Desastre em Brumadinho e a gravidade da reincidência dos crimes ambientais
Enviada em 06/05/2020
No intervalo dos anos de 2015 e 2019, o Brasil enfrentou dois dos maiores desastres ambientais causados pelo rompimento das barragens de Mariana e Brumadinho responsáveis pela retenção de resíduos da extração de minérios. No entanto, apesar das diversas consequências dos desastres que continuam sendo chamados de acidentes, até hoje nenhuma das empresas responsáveis respondeu processo sobre os crimes. Com isso, o egoísmo das empresas capitalistas contribui para um dos mais graves riscos para a população, que é a reincidência de crimes ambientais.
Em primeira análise, o mercado capitalista exige das empresas o foco centralizado totalmente no lucro, o que as afasta na maior parte das vezes, das questões sociais.
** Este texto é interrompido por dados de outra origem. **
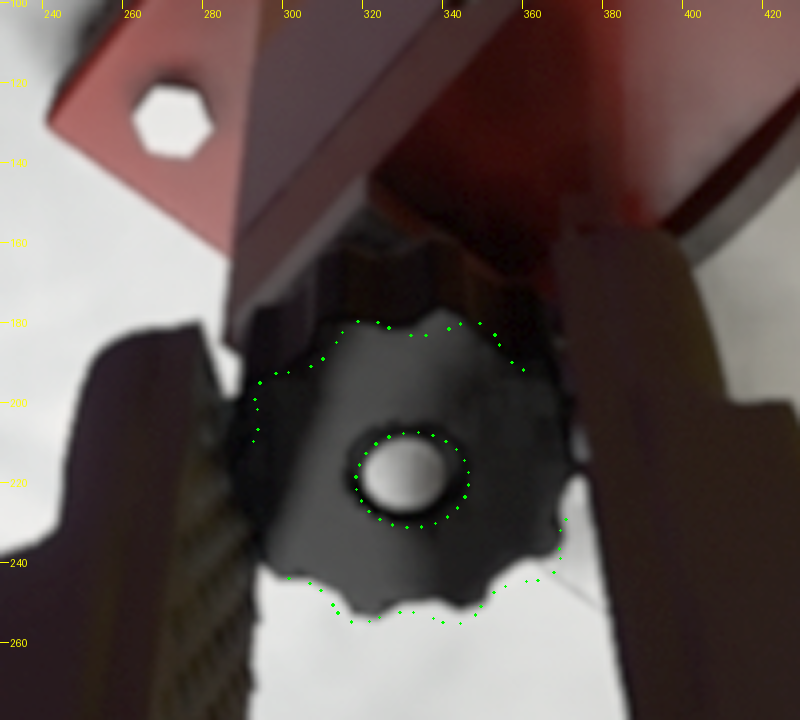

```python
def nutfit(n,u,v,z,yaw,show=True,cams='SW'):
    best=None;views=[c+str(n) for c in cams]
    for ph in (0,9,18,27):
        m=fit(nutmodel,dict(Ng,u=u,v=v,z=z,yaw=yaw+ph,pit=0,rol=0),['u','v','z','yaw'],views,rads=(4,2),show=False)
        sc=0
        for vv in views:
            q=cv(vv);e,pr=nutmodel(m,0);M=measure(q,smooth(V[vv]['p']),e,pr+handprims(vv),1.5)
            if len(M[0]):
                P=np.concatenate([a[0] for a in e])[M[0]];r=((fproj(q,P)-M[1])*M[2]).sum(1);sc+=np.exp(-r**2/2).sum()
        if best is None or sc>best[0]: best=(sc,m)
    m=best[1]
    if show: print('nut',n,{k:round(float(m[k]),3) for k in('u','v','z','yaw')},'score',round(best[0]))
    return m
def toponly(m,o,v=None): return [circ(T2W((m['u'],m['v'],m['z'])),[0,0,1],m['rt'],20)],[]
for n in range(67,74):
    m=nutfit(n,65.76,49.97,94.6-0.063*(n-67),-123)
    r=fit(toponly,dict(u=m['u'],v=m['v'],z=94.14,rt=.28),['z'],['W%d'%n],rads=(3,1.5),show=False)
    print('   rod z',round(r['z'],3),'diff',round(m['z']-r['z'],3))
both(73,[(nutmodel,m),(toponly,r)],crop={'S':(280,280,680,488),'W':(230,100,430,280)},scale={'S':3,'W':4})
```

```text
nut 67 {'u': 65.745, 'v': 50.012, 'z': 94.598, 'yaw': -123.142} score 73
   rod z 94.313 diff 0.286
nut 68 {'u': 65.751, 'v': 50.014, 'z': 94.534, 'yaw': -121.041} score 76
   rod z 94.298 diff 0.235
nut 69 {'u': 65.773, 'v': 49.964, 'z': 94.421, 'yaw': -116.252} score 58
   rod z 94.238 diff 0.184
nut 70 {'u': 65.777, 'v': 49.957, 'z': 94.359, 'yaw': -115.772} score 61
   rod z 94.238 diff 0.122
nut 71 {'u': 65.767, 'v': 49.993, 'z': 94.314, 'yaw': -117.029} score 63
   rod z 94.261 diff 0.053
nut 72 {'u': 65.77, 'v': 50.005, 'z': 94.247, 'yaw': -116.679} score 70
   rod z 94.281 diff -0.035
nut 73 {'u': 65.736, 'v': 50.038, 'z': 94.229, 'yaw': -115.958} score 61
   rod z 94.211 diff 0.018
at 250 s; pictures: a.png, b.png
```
De acordo com levantamentos feitos pelo MPMG, 18% das barragens da empresa Vale estavam em alerta sobre rompimento e nenhuma medida preventiva foi efetuada. Portanto, o egoísmo das empresas na necessidade de lucrar é um dos principais fatores pelos quais as companhias não interrompem os trabalhos nas barragens e causando assim, mais riscos ás comunidades próximas.
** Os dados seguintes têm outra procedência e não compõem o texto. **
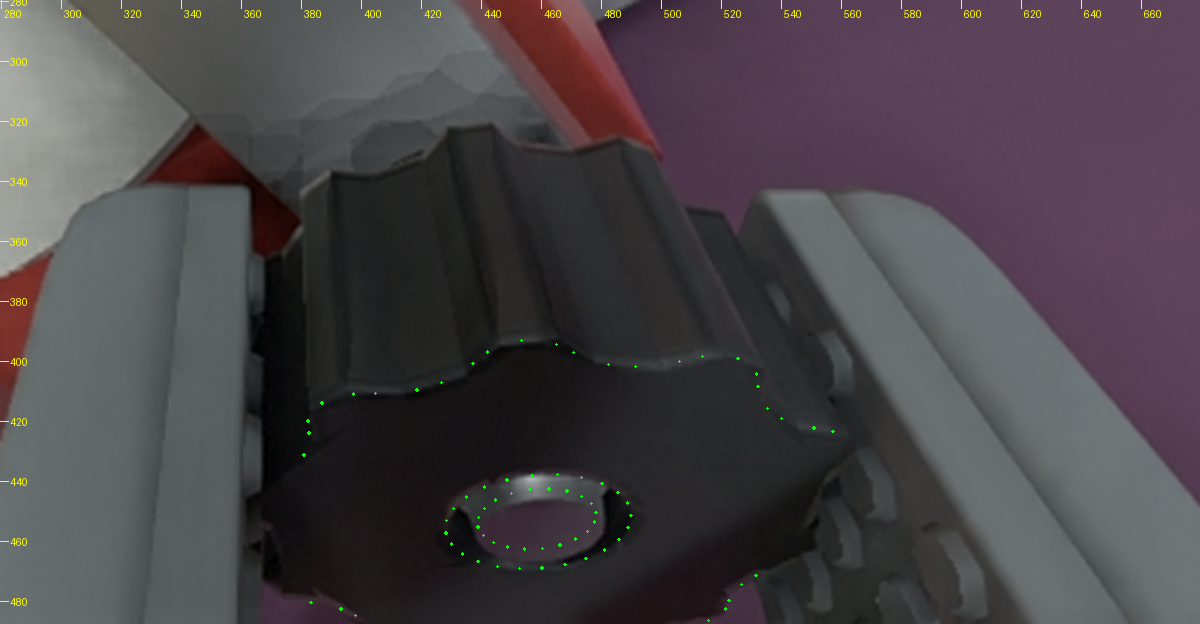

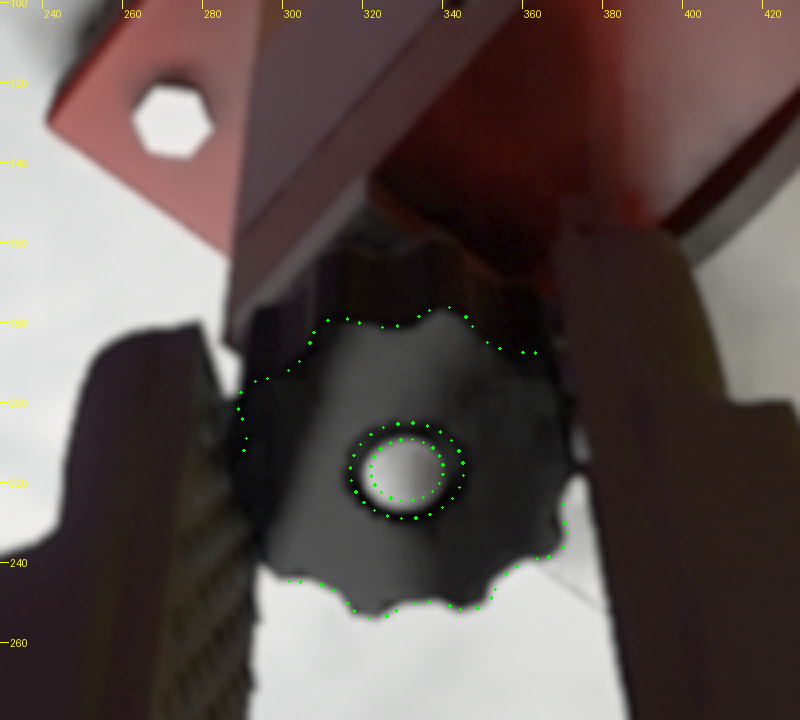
Acerca dessa lógica, a reincidência dos crimes ambientais é de extrema preocupação de órgãos brasileiros. Isso se dá pelo fato de o rompimento de barragens de minério causarem diversas consequências para a vida de comunidades próximas ao local de risco, além da vida aquática que pode ser extremamente prejudicada caso for atingida pelos rejeitos. Tanto o acidente na cidade de Mariana, quanto o de Brumadinho causaram a morte de milhares de pessoas, a destruição de ambientes aquáticos devido a grande quantidade de dióxido de ferro e outros compostos que impedem a vida de animais aquáticos, além de deixar milhares de famílias desabrigadas.Portanto, é de extrema necessidade ações preventivas para evitar a morte de mais indivíduos e a extinção de espécies aquáticas que podem ser atingidas.
Diante disso, é dever do Governo Federal, em conjunto com o Ministério do Meio Ambiente, exigir o processo criminal que nunca foi apresentado contra as empresas responsáveis pelos desastres ambientais, as quais devem responder pela morte dos indivíduos e ressarcir todos os custos e prejuízos causados às comunidades das cidades atingidas. Além disso, o monitoramento das barragens que apresentam qualquer indício de rompimento deve ser intensificado e deve ser interrompido o funcionamento da mesma caso apresentar chances de outro acidente. Dessa forma, é possível evitar a omissão do risco de rompimento e a reincidência de crimes ambientais é capaz de diminuir.